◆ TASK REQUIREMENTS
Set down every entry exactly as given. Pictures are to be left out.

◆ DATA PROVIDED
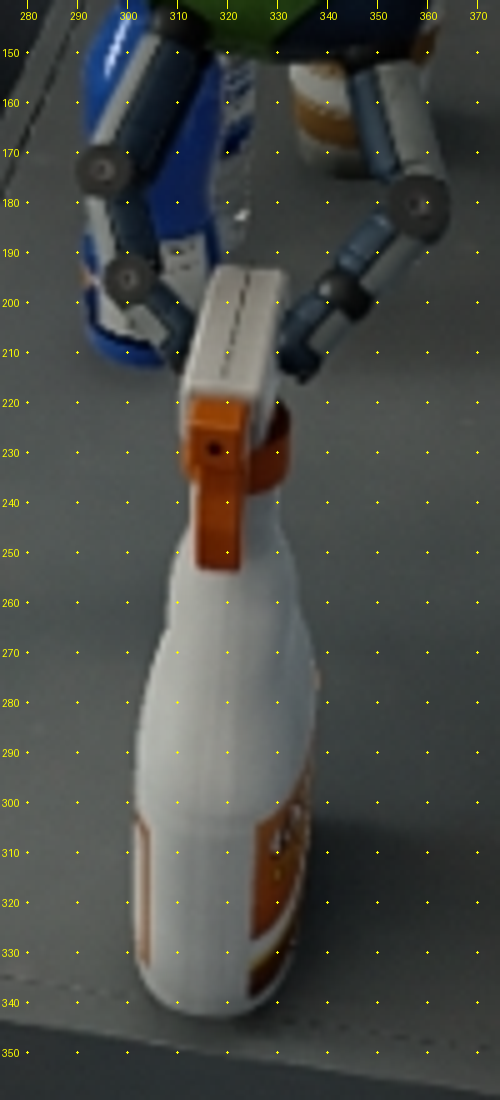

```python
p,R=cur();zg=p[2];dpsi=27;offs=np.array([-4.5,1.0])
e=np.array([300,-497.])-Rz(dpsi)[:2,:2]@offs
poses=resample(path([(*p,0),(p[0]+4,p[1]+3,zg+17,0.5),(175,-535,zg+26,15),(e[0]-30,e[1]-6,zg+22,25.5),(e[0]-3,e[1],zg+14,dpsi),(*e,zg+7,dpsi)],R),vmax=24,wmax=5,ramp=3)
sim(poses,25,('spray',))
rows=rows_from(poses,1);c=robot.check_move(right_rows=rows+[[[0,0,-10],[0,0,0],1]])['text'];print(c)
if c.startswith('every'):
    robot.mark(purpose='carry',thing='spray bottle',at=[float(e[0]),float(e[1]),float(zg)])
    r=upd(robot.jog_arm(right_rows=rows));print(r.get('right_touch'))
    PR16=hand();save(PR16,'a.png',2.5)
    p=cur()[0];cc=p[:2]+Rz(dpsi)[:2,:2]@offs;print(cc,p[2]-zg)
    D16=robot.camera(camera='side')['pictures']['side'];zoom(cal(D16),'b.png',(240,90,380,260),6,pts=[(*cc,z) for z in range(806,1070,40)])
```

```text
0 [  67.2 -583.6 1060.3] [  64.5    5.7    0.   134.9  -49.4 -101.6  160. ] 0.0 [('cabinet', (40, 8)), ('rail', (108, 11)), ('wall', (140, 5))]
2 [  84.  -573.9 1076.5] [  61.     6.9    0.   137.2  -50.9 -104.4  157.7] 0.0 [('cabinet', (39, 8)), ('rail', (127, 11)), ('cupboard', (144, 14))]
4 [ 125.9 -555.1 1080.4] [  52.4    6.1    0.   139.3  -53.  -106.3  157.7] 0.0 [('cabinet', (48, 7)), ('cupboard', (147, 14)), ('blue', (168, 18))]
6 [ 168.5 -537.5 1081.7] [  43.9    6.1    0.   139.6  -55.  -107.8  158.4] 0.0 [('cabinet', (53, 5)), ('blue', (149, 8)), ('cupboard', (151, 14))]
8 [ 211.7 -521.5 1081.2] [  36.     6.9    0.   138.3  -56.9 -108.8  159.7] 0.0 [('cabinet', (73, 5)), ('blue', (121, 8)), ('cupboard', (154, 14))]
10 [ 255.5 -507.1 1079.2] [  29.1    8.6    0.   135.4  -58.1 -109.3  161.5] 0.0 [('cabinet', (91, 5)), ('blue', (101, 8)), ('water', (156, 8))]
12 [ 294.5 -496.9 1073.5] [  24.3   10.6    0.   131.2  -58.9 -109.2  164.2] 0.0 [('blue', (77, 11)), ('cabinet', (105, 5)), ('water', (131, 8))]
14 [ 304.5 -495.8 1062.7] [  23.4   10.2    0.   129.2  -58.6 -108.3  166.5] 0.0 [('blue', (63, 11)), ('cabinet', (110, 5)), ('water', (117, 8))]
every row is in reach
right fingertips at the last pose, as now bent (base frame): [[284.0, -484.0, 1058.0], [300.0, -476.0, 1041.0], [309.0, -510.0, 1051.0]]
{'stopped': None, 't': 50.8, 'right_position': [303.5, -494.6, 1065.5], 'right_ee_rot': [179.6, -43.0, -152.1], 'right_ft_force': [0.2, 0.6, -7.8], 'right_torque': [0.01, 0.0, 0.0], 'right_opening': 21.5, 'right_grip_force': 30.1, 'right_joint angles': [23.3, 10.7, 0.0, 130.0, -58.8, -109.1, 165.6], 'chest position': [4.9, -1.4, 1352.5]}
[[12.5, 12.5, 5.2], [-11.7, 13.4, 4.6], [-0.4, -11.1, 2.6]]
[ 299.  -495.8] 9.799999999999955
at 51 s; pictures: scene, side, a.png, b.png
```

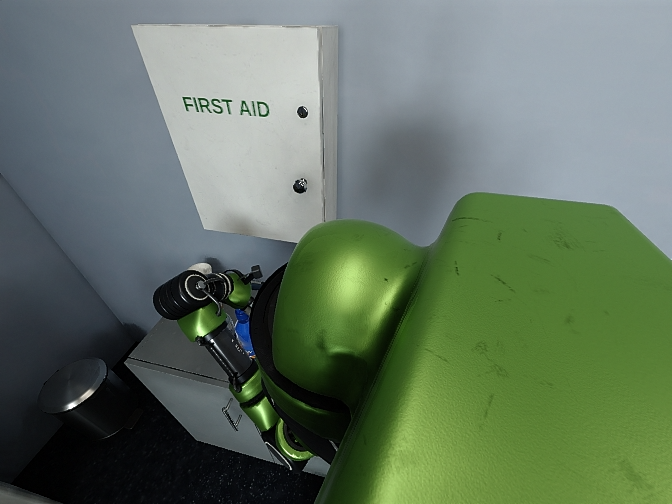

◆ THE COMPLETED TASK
```python
p,R=cur();zg=p[2];dpsi=27;offs=np.array([-4.5,1.0])
e=np.array([300,-497.])-Rz(dpsi)[:2,:2]@offs
poses=resample(path([(*p,0),(p[0]+4,p[1]+3,zg+17,0.5),(175,-535,zg+26,15),(e[0]-30,e[1]-6,zg+22,25.5),(e[0]-3,e[1],zg+14,dpsi),(*e,zg+7,dpsi)],R),vmax=24,wmax=5,ramp=3)
sim(poses,25,('spray',))
rows=rows_from(poses,1);c=robot.check_move(right_rows=rows+[[[0,0,-10],[0,0,0],1]])['text'];print(c)
if c.startswith('every'):
    robot.mark(purpose='carry',thing='spray bottle',at=[float(e[0]),float(e[1]),float(zg)])
    r=upd(robot.jog_arm(right_rows=rows));print(r.get('right_touch'))
    PR16=hand();save(PR16,'a.png',2.5)
    p=cur()[0];cc=p[:2]+Rz(dpsi)[:2,:2]@offs;print(cc,p[2]-zg)
    D16=robot.camera(camera='side')['pictures']['side'];zoom(cal(D16),'b.png',(240,90,380,260),6,pts=[(*cc,z) for z in range(806,1070,40)])
```

```text
0 [  67.2 -583.6 1060.3] [  64.5    5.7    0.   134.9  -49.4 -101.6  160. ] 0.0 [('cabinet', (40, 8)), ('rail', (108, 11)), ('wall', (140, 5))]
2 [  84.  -573.9 1076.5] [  61.     6.9    0.   137.2  -50.9 -104.4  157.7] 0.0 [('cabinet', (39, 8)), ('rail', (127, 11)), ('cupboard', (144, 14))]
4 [ 125.9 -555.1 1080.4] [  52.4    6.1    0.   139.3  -53.  -106.3  157.7] 0.0 [('cabinet', (48, 7)), ('cupboard', (147, 14)), ('blue', (168, 18))]
6 [ 168.5 -537.5 1081.7] [  43.9    6.1    0.   139.6  -55.  -107.8  158.4] 0.0 [('cabinet', (53, 5)), ('blue', (149, 8)), ('cupboard', (151, 14))]
8 [ 211.7 -521.5 1081.2] [  36.     6.9    0.   138.3  -56.9 -108.8  159.7] 0.0 [('cabinet', (73, 5)), ('blue', (121, 8)), ('cupboard', (154, 14))]
10 [ 255.5 -507.1 1079.2] [  29.1    8.6    0.   135.4  -58.1 -109.3  161.5] 0.0 [('cabinet', (91, 5)), ('blue', (101, 8)), ('water', (156, 8))]
12 [ 294.5 -496.9 1073.5] [  24.3   10.6    0.   131.2  -58.9 -109.2  164.2] 0.0 [('blue', (77, 11)), ('cabinet', (105, 5)), ('water', (131, 8))]
14 [ 304.5 -495.8 1062.7] [  23.4   10.2    0.   129.2  -58.6 -108.3  166.5] 0.0 [('blue', (63, 11)), ('cabinet', (110, 5)), ('water', (117, 8))]
every row is in reach
right fingertips at the last pose, as now bent (base frame): [[284.0, -484.0, 1058.0], [300.0, -476.0, 1041.0], [309.0, -510.0, 1051.0]]
{'stopped': None, 't': 50.8, 'right_position': [303.5, -494.6, 1065.5], 'right_ee_rot': [179.6, -43.0, -152.1], 'right_ft_force': [0.2, 0.6, -7.8], 'right_torque': [0.01, 0.0, 0.0], 'right_opening': 21.5, 'right_grip_force': 30.1, 'right_joint angles': [23.3, 10.7, 0.0, 130.0, -58.8, -109.1, 165.6], 'chest position': [4.9, -1.4, 1352.5]}
[[12.5, 12.5, 5.2], [-11.7, 13.4, 4.6], [-0.4, -11.1, 2.6]]
[ 299.  -495.8] 9.799999999999955
at 51 s; pictures: scene, side, a.png, b.png
```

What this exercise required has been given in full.